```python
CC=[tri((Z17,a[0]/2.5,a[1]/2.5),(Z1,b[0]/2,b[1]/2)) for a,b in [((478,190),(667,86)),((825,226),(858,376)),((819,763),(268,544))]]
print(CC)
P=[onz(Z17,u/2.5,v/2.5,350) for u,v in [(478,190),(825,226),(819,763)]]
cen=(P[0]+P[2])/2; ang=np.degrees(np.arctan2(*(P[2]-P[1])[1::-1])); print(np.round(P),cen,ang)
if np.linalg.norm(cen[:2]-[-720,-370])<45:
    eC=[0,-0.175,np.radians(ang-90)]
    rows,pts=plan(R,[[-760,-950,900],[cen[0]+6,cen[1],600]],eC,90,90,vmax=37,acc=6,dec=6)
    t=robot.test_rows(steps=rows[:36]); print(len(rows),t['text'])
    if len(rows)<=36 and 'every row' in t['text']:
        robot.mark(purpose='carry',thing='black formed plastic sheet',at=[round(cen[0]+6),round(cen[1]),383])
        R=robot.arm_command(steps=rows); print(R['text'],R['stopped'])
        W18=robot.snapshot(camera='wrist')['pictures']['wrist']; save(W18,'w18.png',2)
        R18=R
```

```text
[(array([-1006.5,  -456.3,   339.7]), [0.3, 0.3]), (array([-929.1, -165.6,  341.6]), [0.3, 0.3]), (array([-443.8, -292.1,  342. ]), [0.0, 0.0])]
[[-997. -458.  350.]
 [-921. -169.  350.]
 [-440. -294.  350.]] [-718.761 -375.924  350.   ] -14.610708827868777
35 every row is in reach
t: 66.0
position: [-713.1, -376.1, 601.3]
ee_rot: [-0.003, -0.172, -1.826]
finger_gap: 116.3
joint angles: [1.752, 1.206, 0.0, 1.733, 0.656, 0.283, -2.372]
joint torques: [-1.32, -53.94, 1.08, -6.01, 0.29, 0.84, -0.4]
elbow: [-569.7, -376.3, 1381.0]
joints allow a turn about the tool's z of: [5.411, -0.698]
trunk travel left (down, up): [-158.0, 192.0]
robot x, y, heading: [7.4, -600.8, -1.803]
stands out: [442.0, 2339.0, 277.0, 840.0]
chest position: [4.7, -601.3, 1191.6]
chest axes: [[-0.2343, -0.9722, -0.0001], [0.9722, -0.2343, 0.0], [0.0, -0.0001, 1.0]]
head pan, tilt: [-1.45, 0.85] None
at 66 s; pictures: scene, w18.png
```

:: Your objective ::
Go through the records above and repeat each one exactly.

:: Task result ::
```python
CC=[tri((Z17,a[0]/2.5,a[1]/2.5),(Z1,b[0]/2,b[1]/2)) for a,b in [((478,190),(667,86)),((825,226),(858,376)),((819,763),(268,544))]]
print(CC)
P=[onz(Z17,u/2.5,v/2.5,350) for u,v in [(478,190),(825,226),(819,763)]]
cen=(P[0]+P[2])/2; ang=np.degrees(np.arctan2(*(P[2]-P[1])[1::-1])); print(np.round(P),cen,ang)
if np.linalg.norm(cen[:2]-[-720,-370])<45:
    eC=[0,-0.175,np.radians(ang-90)]
    rows,pts=plan(R,[[-760,-950,900],[cen[0]+6,cen[1],600]],eC,90,90,vmax=37,acc=6,dec=6)
    t=robot.test_rows(steps=rows[:36]); print(len(rows),t['text'])
    if len(rows)<=36 and 'every row' in t['text']:
        robot.mark(purpose='carry',thing='black formed plastic sheet',at=[round(cen[0]+6),round(cen[1]),383])
        R=robot.arm_command(steps=rows); print(R['text'],R['stopped'])
        W18=robot.snapshot(camera='wrist')['pictures']['wrist']; save(W18,'w18.png',2)
        R18=R
```

```text
[(array([-1006.5,  -456.3,   339.7]), [0.3, 0.3]), (array([-929.1, -165.6,  341.6]), [0.3, 0.3]), (array([-443.8, -292.1,  342. ]), [0.0, 0.0])]
[[-997. -458.  350.]
 [-921. -169.  350.]
 [-440. -294.  350.]] [-718.761 -375.924  350.   ] -14.610708827868777
35 every row is in reach
t: 66.0
position: [-713.1, -376.1, 601.3]
ee_rot: [-0.003, -0.172, -1.826]
finger_gap: 116.3
joint angles: [1.752, 1.206, 0.0, 1.733, 0.656, 0.283, -2.372]
joint torques: [-1.32, -53.94, 1.08, -6.01, 0.29, 0.84, -0.4]
elbow: [-569.7, -376.3, 1381.0]
joints allow a turn about the tool's z of: [5.411, -0.698]
trunk travel left (down, up): [-158.0, 192.0]
robot x, y, heading: [7.4, -600.8, -1.803]
stands out: [442.0, 2339.0, 277.0, 840.0]
chest position: [4.7, -601.3, 1191.6]
chest axes: [[-0.2343, -0.9722, -0.0001], [0.9722, -0.2343, 0.0], [0.0, -0.0001, 1.0]]
head pan, tilt: [-1.45, 0.85] None
at 66 s; pictures: scene, w18.png
```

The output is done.